Helena (we're using only her first name to protect her privacy) is one of 100 students here. She struggles to keep up with other kids in the 8th grade at her school, so she comes here once a week to work on her reading with a mentor.

This one-on-one approach is the Pesky Center's bread and butter.

"All of the attention is focused on the instructional component," says Evelyn Johnson. She's the executive director of the Pesky Center, as well as a professor of special education at Boise State. "Like, what are we doing for this child and how are they responding and are they meeting their goals?

Johnson says the Pesky Center, founded in 1997, was initially established with one goal in mind: to help students with learning disabilities.

And right now, she says, one way they can do that is to address the teacher shortage.
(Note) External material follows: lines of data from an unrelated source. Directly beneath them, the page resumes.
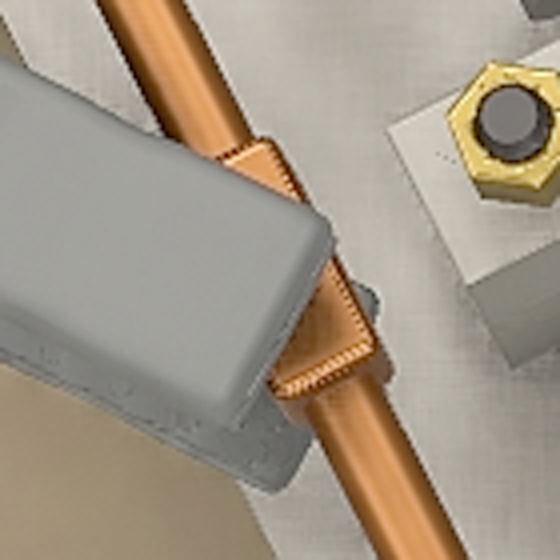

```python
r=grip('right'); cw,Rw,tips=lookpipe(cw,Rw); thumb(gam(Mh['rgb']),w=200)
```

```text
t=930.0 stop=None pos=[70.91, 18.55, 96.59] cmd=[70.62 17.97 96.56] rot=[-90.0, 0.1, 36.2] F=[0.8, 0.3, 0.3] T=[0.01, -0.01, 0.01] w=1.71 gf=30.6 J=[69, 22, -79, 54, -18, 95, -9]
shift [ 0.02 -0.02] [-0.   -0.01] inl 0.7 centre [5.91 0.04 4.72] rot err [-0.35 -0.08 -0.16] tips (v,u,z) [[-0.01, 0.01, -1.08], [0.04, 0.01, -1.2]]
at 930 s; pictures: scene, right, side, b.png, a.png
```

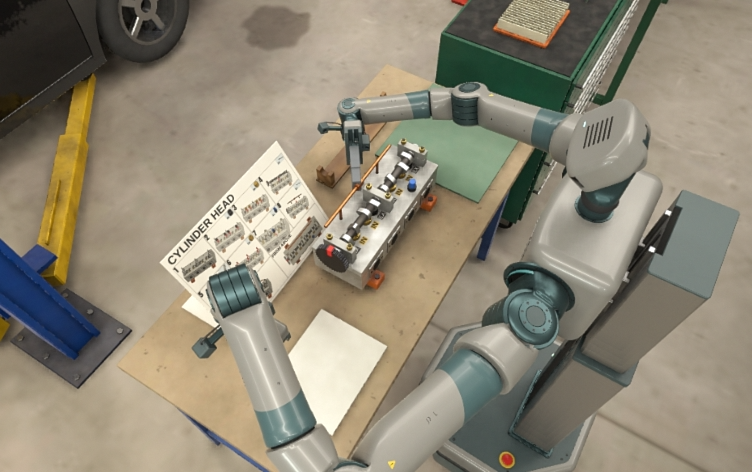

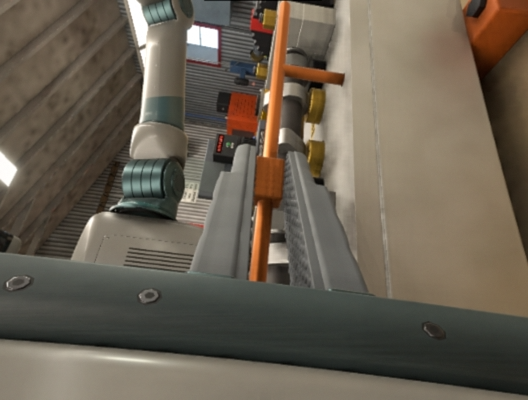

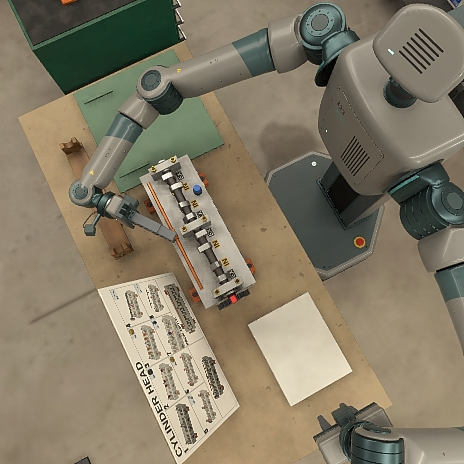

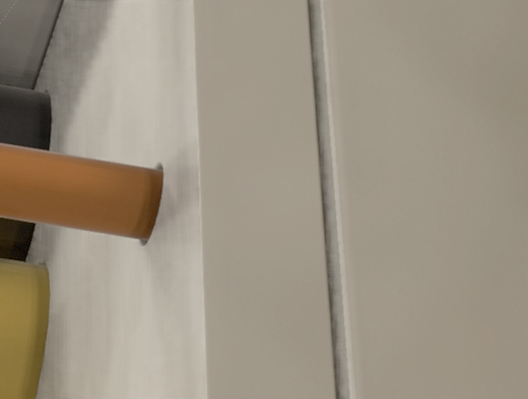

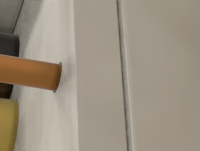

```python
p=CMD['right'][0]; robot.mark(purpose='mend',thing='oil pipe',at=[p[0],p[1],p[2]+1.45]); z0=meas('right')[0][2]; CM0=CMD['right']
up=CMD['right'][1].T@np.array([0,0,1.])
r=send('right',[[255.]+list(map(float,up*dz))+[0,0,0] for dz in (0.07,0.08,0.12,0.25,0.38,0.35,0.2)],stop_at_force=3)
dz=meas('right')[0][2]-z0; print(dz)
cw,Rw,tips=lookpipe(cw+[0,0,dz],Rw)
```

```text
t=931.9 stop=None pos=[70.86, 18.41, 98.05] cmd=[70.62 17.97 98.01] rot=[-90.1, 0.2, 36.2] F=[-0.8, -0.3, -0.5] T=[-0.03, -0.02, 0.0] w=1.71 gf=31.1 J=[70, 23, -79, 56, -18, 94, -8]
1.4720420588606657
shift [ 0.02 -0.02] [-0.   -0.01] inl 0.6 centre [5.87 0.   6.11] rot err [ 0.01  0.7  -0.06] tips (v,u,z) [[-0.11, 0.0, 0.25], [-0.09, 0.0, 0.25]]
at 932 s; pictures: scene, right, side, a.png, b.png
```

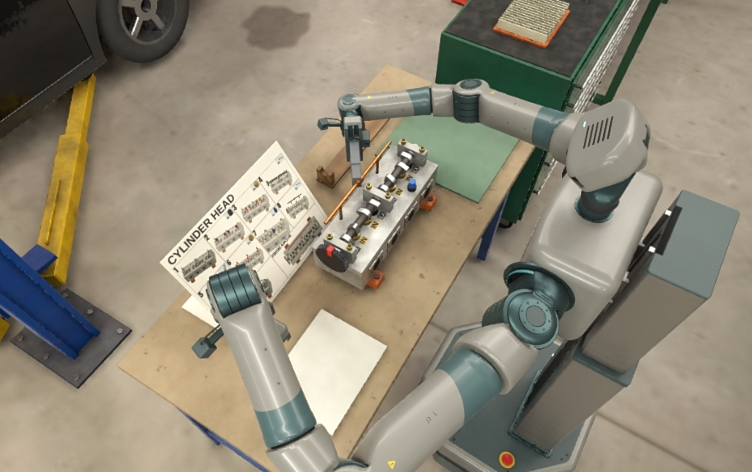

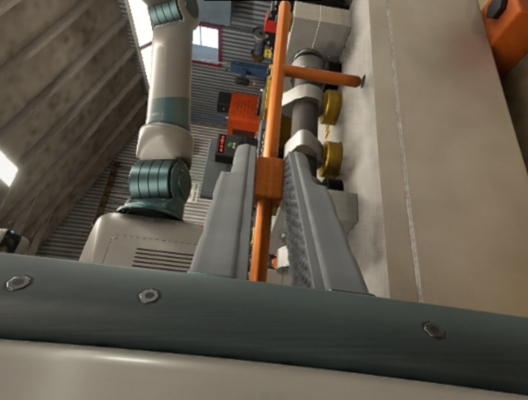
For example, the West Ada schools, a district of more than 37,000 students just outside of Boise, had to replace nearly 20 percent of its special education staff last summer. That's 37 new teachers that needed to come from somewhere.

Often, hiring so many people quickly means settling for quantity over quality. And these quick hires are way more prone to leave the job after two or three years.

And so, the Pesky Center has launched a new training program. Interested college graduates can apply to spend one year at the Center while also taking classes and earning a master's in teaching through Boise State.

The program is called the Special Education Collaborative, and all of it — the training and the classes — will be covered by a scholarship from Alan and Wendy Pesky, the founders of the learning center.

It's up and running with its first two students. Over the next few years, Johnson plans to accept up to 10.

So, this approach won't fix the larger problem any time soon. Classrooms need to be filled now. But educators here say it may be the start of a long-term solution.